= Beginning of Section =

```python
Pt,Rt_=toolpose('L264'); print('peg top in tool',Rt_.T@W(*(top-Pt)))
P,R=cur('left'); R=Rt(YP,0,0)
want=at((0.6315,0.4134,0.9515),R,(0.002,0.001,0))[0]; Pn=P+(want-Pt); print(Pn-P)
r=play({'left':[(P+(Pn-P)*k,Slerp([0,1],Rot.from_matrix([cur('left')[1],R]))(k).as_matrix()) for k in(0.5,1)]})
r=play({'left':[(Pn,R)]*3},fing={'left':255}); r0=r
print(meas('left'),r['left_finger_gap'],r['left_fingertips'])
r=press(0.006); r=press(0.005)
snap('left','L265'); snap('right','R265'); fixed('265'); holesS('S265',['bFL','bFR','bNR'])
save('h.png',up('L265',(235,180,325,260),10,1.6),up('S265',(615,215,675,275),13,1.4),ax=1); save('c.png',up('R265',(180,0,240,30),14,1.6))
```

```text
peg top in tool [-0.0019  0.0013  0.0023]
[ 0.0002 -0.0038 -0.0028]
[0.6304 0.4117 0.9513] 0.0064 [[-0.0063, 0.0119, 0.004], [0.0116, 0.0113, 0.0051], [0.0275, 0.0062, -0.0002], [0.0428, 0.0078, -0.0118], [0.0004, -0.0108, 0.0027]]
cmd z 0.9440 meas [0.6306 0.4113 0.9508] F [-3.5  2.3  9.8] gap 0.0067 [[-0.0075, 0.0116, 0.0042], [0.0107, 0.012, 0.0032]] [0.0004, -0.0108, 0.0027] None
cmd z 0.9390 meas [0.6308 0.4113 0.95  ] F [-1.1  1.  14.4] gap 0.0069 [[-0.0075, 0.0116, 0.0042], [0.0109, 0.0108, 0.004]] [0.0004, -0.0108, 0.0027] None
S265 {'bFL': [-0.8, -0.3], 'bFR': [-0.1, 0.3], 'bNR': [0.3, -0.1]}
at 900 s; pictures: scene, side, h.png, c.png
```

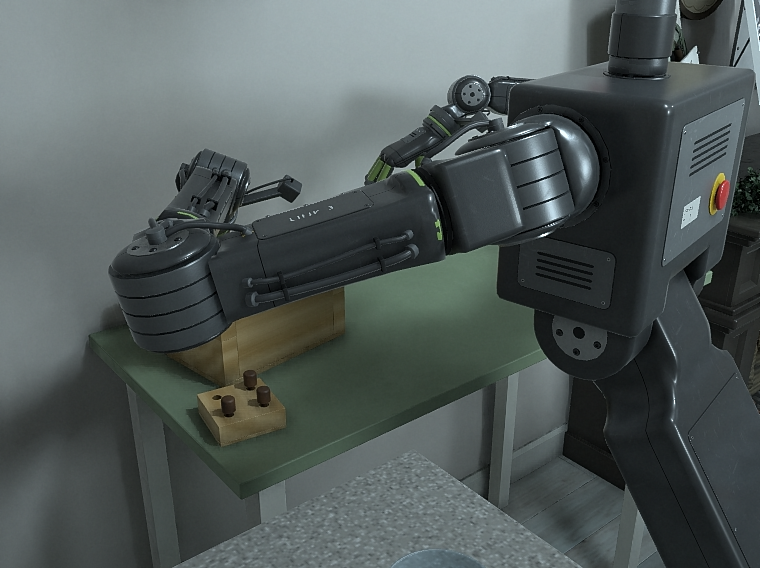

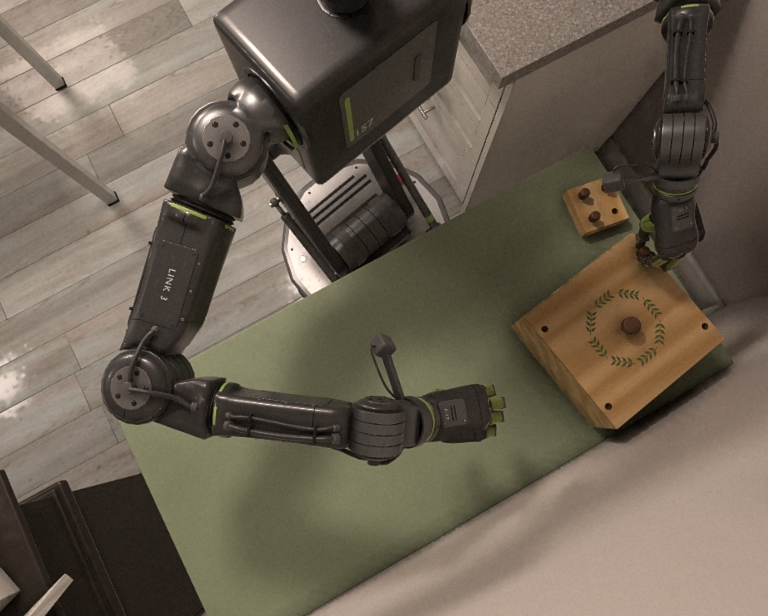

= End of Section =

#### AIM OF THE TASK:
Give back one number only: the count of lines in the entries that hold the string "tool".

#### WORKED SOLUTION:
2